The act or practice of ending the life of an individual suffering from a terminal illness or an incurable condition, as by lethal injection or the suspension of extraordinary medical treatment.

in the past two weeks and still on-going, the terri schiavo case has been in the headline of all possible media, nationally and internationally. in brief, terri schiavo was brain damaged and became persistantly vegetative from a cardiac arrest in 1990 and has been relying on a feeding tube to maintain her life for the past 15 years. the recent stir was over whether to reinsert her feeding tube which was removed on march 18, 2005 under the U.S. surpreme cournt order. the case was brought to court again and again due to the dispute between terri's husband and her family where the husband claimed that terri wished to discontinue life-prolonging support(which court ruling was in favor of for terri's medical condition) while the family wanted to keep her "alive".

provided with the primary information that terri's condition (irreversible brain damage) is no where near to be treated to regain normal functions, i am in favor of letting her go. 15 years surviving on a feeding tube but living a vegetative life, i believe that is enough torture to a woman. living doesn't require a person to be perfect, but living deserves dignity and hope which i believe were long gone from terri. hope may have been there for her loved ones who wished that miracle would happen, that medicine has new breakthrough to revive a vegetative person. reasonable it is to hope for cure, to make sure not to rush to end a life; but selfish it is to lengthen someone else's suffering for one's own comfort. i believe and hope, if terri can be released from her body and go whereever she should be; she can be in peace and that would lessen the suffering of her care-takers and lovd ones. along with her bygone, she could rest in peace, in comfort. and in her loved ones, she lives in their memories happily. that is healthier for all!

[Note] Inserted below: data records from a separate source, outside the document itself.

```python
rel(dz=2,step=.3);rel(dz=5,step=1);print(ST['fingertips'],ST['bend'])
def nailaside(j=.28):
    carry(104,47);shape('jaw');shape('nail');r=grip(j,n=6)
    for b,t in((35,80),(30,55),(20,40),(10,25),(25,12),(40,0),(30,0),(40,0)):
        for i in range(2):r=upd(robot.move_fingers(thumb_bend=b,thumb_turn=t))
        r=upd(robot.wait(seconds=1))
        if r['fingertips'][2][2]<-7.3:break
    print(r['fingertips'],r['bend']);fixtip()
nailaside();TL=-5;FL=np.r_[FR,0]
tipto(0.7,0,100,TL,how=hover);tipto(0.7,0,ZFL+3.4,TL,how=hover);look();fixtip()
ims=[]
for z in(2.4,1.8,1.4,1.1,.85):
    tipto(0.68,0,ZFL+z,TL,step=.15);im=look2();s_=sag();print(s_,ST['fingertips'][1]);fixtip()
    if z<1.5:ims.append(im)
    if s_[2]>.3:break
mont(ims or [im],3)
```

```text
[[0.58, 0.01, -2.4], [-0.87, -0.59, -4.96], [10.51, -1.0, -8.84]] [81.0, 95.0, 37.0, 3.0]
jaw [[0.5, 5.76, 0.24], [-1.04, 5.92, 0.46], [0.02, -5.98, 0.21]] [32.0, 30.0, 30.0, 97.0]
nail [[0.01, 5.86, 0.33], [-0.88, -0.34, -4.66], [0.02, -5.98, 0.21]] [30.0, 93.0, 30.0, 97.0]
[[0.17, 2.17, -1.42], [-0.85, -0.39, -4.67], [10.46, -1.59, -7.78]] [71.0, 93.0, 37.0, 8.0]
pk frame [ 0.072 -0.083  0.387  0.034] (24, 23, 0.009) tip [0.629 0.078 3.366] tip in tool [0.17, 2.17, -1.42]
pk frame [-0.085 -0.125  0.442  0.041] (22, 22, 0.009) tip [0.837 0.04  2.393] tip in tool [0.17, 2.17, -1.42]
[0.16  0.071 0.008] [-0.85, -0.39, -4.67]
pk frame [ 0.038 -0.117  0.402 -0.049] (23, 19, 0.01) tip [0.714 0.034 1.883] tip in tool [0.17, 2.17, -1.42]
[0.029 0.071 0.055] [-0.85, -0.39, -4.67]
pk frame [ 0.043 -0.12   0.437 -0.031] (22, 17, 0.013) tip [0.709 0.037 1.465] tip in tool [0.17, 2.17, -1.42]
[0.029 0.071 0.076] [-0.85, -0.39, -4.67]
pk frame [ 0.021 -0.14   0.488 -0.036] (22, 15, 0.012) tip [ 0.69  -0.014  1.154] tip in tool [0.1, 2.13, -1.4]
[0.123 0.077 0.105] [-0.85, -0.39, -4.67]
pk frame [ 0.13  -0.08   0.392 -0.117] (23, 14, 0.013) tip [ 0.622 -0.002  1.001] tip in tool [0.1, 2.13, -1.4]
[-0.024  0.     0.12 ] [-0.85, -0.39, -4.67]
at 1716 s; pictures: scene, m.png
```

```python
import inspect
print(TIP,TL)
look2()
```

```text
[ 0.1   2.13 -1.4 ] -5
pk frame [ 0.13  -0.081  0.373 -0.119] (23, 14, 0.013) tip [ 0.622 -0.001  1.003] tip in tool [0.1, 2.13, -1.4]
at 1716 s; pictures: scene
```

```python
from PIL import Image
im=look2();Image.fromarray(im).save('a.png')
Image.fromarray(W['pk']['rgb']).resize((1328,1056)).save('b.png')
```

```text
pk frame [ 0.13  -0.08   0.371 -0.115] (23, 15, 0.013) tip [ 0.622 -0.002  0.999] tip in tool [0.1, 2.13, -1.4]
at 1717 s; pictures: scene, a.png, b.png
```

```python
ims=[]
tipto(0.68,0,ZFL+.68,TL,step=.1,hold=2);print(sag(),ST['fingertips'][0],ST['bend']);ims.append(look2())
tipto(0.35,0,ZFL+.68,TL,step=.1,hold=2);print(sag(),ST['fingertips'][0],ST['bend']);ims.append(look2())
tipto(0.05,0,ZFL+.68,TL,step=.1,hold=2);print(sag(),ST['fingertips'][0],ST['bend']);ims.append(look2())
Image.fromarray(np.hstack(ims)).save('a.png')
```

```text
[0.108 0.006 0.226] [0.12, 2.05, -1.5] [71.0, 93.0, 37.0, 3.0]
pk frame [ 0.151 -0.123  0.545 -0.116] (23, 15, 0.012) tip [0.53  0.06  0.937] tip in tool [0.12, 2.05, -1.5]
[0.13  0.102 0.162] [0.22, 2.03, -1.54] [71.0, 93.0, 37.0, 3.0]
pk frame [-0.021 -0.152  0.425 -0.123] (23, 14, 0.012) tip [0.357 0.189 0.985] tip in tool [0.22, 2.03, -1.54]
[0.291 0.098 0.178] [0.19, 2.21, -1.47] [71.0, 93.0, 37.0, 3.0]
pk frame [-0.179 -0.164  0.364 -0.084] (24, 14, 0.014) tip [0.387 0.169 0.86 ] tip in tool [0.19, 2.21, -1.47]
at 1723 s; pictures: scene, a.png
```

i didn't mean to be political here but i put this on because i want to respond to my friend, whose grandfather is terminally ill and her family is facing whether to give permission to euthanasia. while i believe no one has the right to take others life, neither of their own life, in dilemma like this kind, i opt for the ending of one's life to save further pain, suffering and deterioration of one's spiritual dignity that comes with life. in this regard, i hope that my friend would understand it is done for the better for her grandfather if euthanasia were to take place. please remember the deceased in your memories, where they could live happily and with dignity.

i can't believe how i would be acting if i had to make such decision. but when the important details against keeping a life are clear and that there is suffering involved, with a clear mind, this is my take on euthanasia.

panda alternativa

my sun burn from skiing yesterday. guess my sunglasses really worked =)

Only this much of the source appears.